Afterwards we returned to school for lunch and this was the point where I started feeling very tired. My friends and I had a good laugh about how we were all exhausted and nervous to meet our families and we just wanted to go to bed! 

After lunch we had a short tour of the school. It was definitely a little difficult to listen and understand all that the man was saying because he was speaking completely in Spanish (obviously) to a large group of very sleep deprived students.

Finally, a group of students who would be staying with host families gathered in a classroom to get more information about the process. Shortly after we were placed into smaller groups of students who would live in the same area as us. I am living in old Toledo which is absolutely beautiful because this is the original part of the city and is fairly quick to get anywhere on foot here. 

I was feeling extremely nervous at this point- I definitely teared up sitting in the classroom before being dismissed to meet my family. It is a little scary thinking about living with a group of people I don’t know in a country I am unfamiliar and speaking in a language that is not my native one.

The program heads introduced us to our family by announcing our names and then the family name and we met in the middle of a room. It is a custom in Spain for women to greet close family and friends by kissing them on both cheeks. Therefore, when I greeted my host mother Silvia I followed the custom!

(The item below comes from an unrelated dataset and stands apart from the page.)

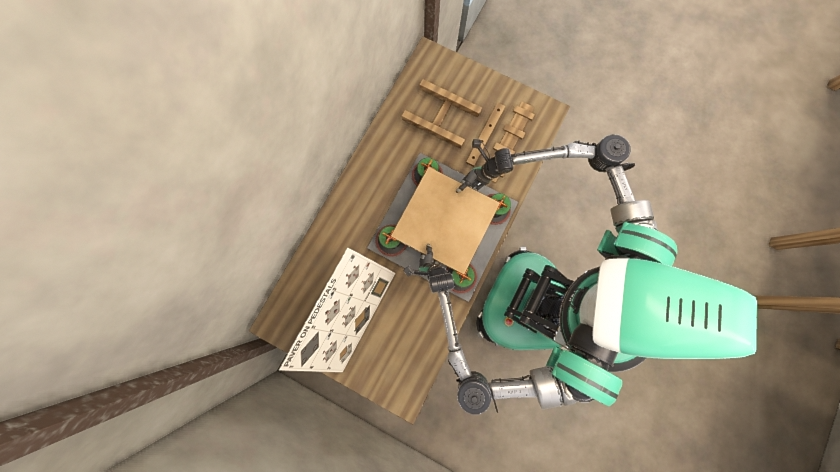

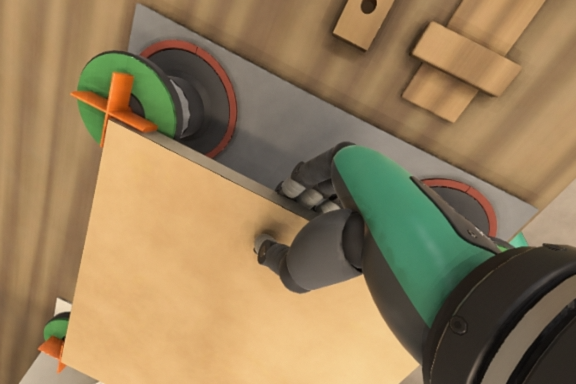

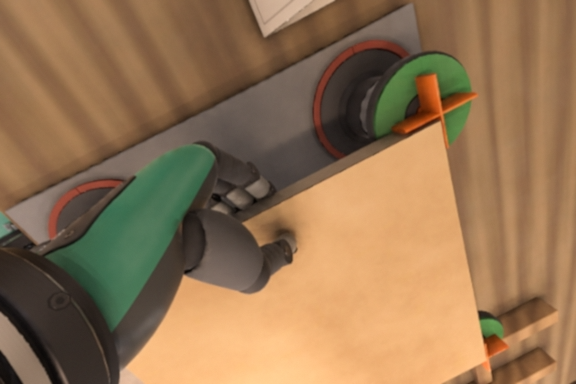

Thankfully, the transition to my host family has been so painless and fun. My host mom Silvia is very nice, welcoming and funny. It was not difficult at all to start talking to her in Spanish and I am doing fairly well understanding her too. We had a short conversation in the cafeteria of the school and were offered coffee and pastries. I realized that Silvia was talking to another woman on the other side of the room and then she informed me that this woman was her mother. Her mom also has taken in a student! Soon the other student Ariel and my grandma Pilar joined us. The two women then informed us that they lived in a duplex together- the grandma lives on the first floor and her daughter (my host mom) lives on the upper level.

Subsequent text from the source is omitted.